Le dessinateur argentin Joaquin Salvador Lavado, dit Quino, le créateur de Mafalda, la petite fille espiègle à la tignasse noire, est décédé mercredi à l'âge de 88 ans, a annoncé son éditeur, Daniel Divinsky. "Quino est mort. Toutes les bonnes personnes du pays et du monde entier le pleureront", a-t-il écrit sur son compte Twitter, rapporte l'Afp.
Entré à l'école des Beaux Arts de Mendoza à 13 ans, la région argentine qui l'a vu naître le 17 juillet 1932, ce fils d'Andalous avait tôt arrêté ses études pour se consacrer à sa passion: illustrateur d'humour.

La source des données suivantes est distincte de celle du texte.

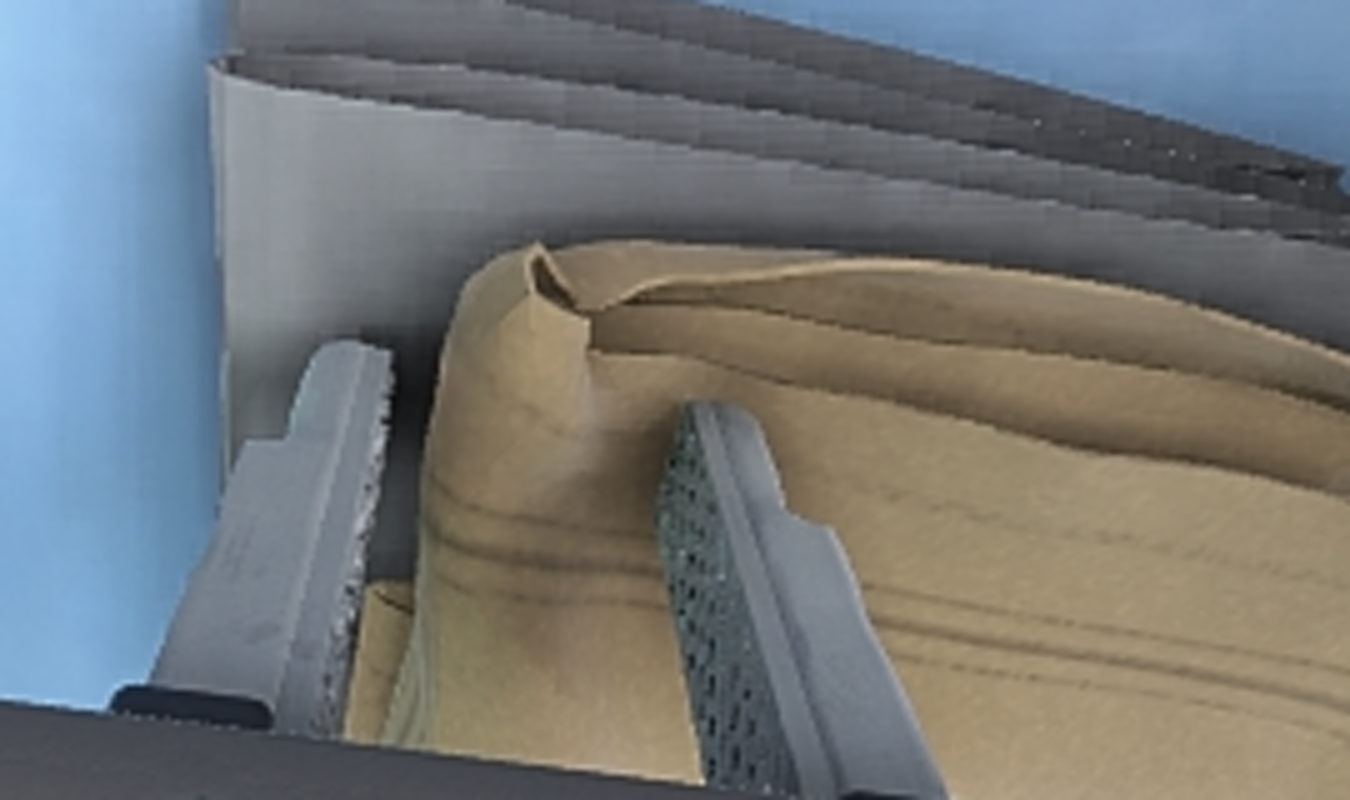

Sa plus célèbre création, l'irrespectueuse Mafalda (publiée pour la première fois en 1964), deux points pour les yeux et une petite boule en guise de nez, est la fille d'une femme au foyer et d'un agent d'assurances argentins totalement dépassés par sa maturité.
Ses demandes d'explication sur la condition féminine, la dictature, la surpopulation, la guerre atomique ou encore Fidel Castro sont en réalité l'expression d'une indignation constante contre le monde des années 60. A sa sortie en Espagne, alors sous Franco, Mafalda est réservée aux adultes. Elle est censurée en Bolivie, au Chili et au Brésil. Après le coup d'Etat de 1976 en Argentine, Quino s'exile en Italie, puis en Espagne.

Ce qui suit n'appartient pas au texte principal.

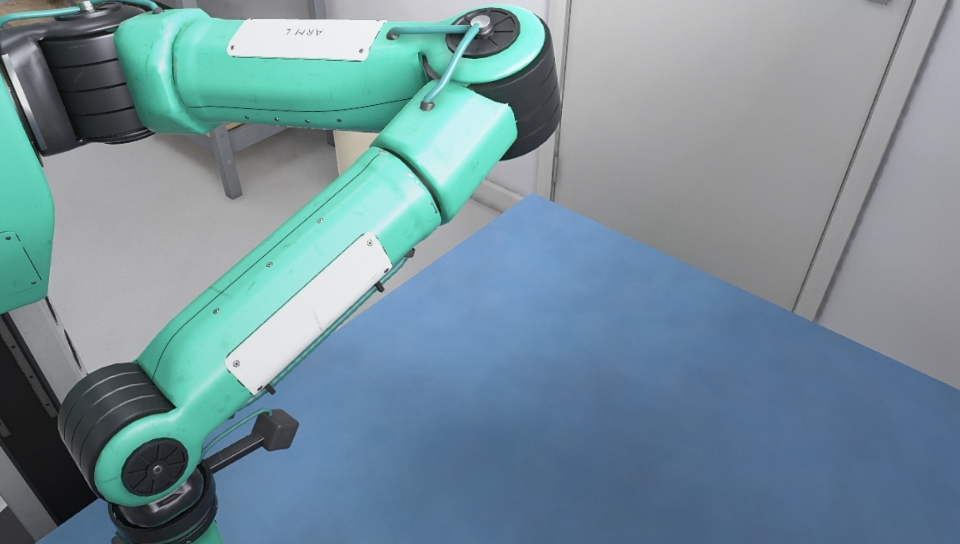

Même s'il n'a jamais renié la popularité de Mafalda, Quino n'y est pas plus attaché que cela. Le 25 juin 1973, il décide subitement d'arrêter sa série par peur de "trop se répéter".
En 2000, il expliquait à Libération pourquoi il avait arrêté de dessiner Mafalda et pourquoi il ne comptait pas recommencer : "Pour moi, c'est une époque disparue (...) En 1973, j'ai eu le sentiment que je commençais à me répéter moi-même. Ce qui m'étonne, c'est comme les gens continuent à parler de Mafalda. En 1998, on a fêté les 30 ans de 1968. La presse en a beaucoup parlé. Beaucoup de jeunes ont écrit aux journaux pour dire, "quelle chance pour cette génération d'avoir eu des idéaux, nous, aujourd'hui, on n'en a pas"".
Atteint de problèmes de vue, il a définitivement posé son crayon en 2006.
C'est après l'attentat contre Charlie Hebdo que le dessinateur, proche de Wolinski, a fait l'une de ses dernières apparitions publiques en janvier 2015: "Mafalda aurait ressenti une peine terrible", avait-t-il dit, tenant dans son fauteuil roulant une pancarte "Je suis Charlie".
Il laisse derrière sa femme Alicia Colombo, qu'il avait épousé en 1960.